Material and methods:
Patients with upper GI tract bleeding, treated between 2017 and 2018 were retrospectively enrolled to the study. Every patient had a Rockall, Glasgow-Blatchford and AIMS 65 score calculated retrospectively. Data on hospitalization as blood transfusions, length of hospital stay, rebleeding, intensive care unit (ICU) admission, mortality was included into data-base.
Results:
Univariate logistic regression revealed that only the AIMS65 scale was a prognostic factor for in-hospital mortality (OR 11.028; 95% CI: [2.271, 53.563], p=0.001).
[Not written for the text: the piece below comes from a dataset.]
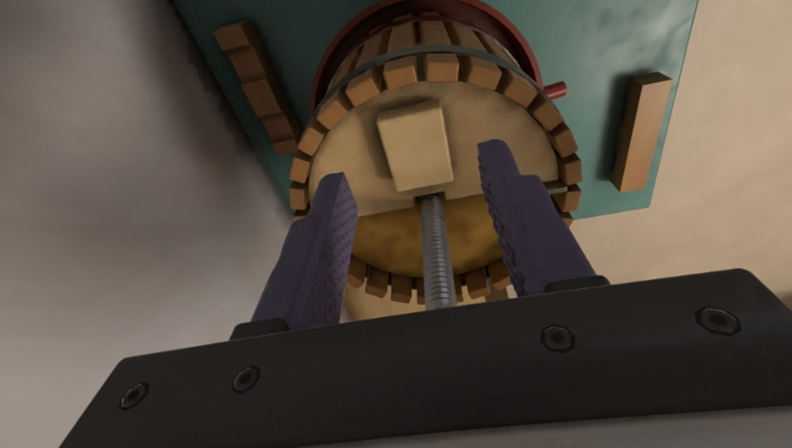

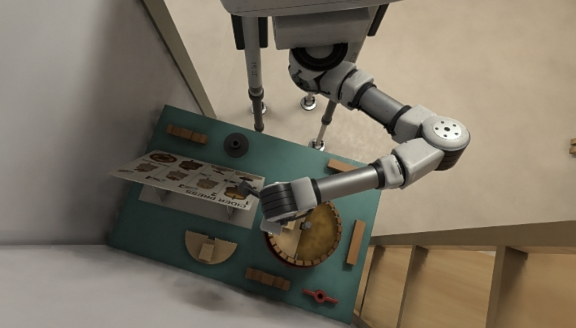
The AIMS 65 score >2 was the only factor predicting the need of >4 blood units transfusion during hospitalization (OR 3.977; 95% CI: [1.305, 12.122], p=0.015), whereas Glasgow-Blatchford scale >5 was the only risk factor for the need of fresh frozen plasma transfusion (OR 3.657; 95% CI: [1.010-13.242], p=0.048). The area under a curve (AUC) in the ROC analysis revealed that the AIMS 65 scale was the most accurate in mortality prediction (AUC=0.859, p=0.002), whereas Rockall score and Glasgow-Blatchford were not significant (AUC=0.614, p=0.093 and AUC=0.504, p=0.97, respectively).
Conclusions:
Based on our results, we recommend using AIMS 65 scoring system. It’s simple and requires few of parameters to be counted. Also, it proved to be the most efficient in predicting in-hospital mortality.